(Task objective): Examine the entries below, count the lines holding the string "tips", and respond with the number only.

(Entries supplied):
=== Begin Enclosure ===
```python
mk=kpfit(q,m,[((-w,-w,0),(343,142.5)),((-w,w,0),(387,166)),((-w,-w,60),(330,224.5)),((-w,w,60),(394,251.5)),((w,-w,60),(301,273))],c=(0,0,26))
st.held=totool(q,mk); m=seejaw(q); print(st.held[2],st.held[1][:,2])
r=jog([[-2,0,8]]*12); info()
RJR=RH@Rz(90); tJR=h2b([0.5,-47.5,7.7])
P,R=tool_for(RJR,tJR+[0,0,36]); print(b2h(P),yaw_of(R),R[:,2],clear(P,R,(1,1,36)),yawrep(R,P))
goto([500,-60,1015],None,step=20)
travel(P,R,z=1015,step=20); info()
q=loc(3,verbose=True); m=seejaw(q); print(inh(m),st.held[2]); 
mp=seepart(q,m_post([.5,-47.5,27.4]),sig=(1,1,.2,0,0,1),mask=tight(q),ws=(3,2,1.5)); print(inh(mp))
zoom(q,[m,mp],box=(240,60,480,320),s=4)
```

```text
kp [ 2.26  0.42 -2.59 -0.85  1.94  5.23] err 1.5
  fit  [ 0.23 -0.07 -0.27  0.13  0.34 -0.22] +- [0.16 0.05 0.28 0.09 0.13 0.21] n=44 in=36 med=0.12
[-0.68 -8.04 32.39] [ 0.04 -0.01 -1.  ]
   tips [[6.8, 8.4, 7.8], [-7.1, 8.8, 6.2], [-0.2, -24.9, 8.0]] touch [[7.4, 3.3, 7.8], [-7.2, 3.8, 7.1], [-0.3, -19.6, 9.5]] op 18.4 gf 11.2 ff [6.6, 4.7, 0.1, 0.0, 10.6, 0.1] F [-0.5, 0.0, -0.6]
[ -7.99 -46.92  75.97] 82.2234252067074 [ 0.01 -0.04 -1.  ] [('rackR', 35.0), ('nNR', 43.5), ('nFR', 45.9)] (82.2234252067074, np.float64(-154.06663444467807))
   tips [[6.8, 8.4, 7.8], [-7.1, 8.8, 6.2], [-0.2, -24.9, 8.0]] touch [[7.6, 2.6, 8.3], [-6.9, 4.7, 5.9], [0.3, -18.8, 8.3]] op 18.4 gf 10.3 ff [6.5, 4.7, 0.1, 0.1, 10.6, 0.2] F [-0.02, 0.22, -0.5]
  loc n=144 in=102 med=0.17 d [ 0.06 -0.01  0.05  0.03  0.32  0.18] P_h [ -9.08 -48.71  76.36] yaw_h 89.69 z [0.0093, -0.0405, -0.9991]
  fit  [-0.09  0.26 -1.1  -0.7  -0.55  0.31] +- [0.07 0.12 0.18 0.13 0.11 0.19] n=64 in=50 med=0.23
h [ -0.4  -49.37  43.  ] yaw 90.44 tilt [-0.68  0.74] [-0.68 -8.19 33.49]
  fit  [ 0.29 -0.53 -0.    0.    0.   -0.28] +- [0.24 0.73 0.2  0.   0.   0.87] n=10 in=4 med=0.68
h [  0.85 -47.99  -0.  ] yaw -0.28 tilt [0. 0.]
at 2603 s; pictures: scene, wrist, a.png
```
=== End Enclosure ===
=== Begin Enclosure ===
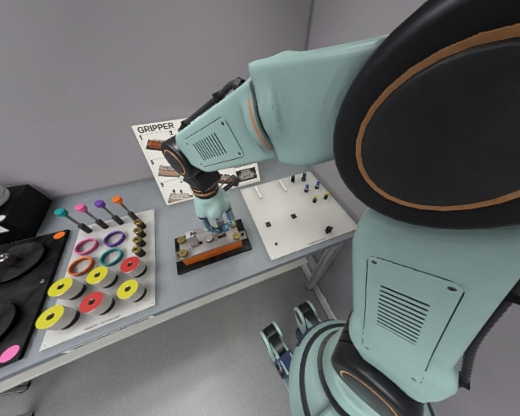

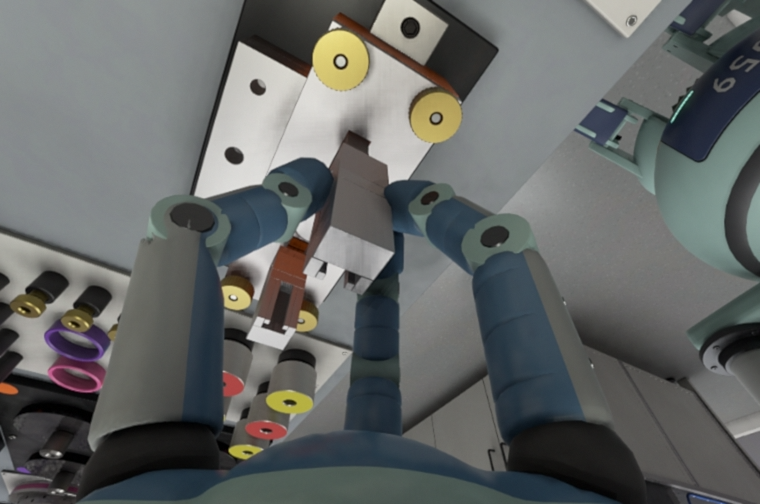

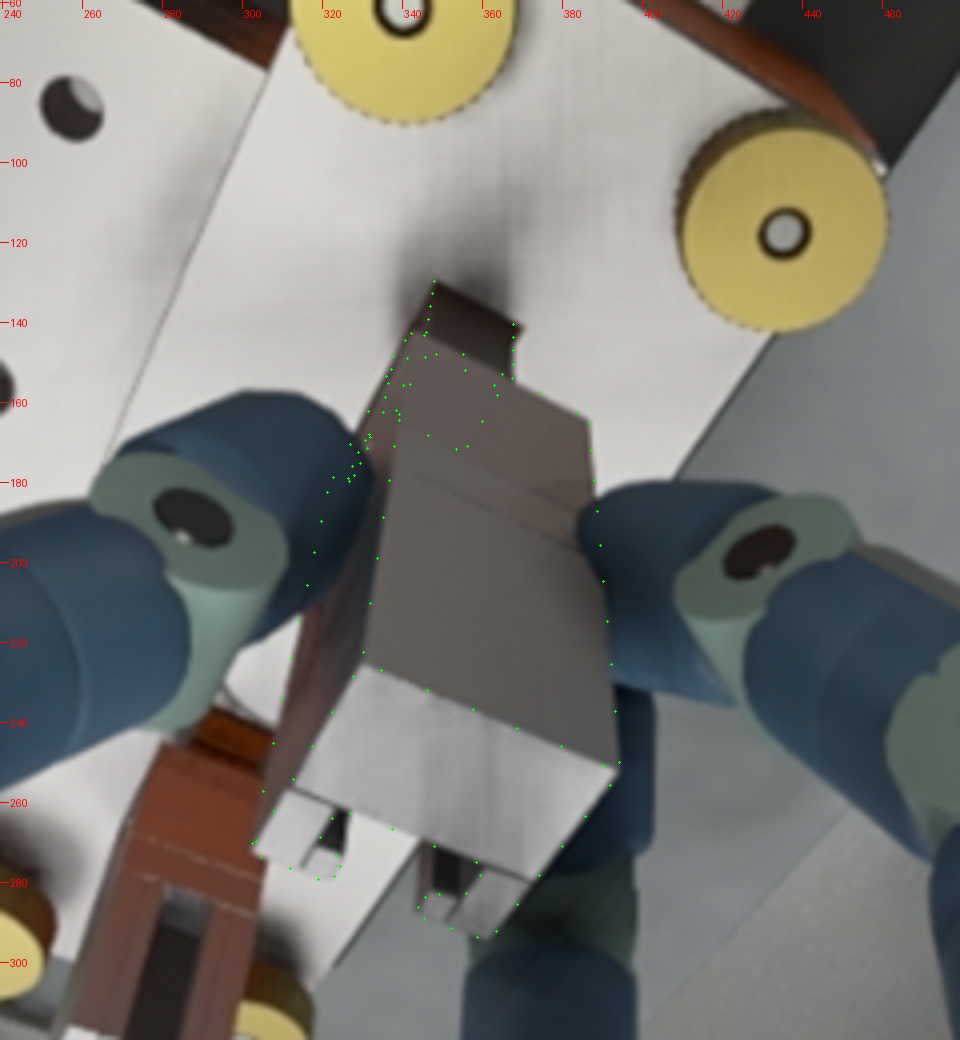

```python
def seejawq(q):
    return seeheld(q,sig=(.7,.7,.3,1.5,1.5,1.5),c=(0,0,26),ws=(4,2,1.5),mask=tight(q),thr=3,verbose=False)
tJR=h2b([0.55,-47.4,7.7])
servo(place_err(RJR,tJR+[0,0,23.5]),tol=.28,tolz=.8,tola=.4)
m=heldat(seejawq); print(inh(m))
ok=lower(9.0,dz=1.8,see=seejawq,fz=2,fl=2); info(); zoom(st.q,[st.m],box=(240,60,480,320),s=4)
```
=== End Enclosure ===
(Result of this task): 2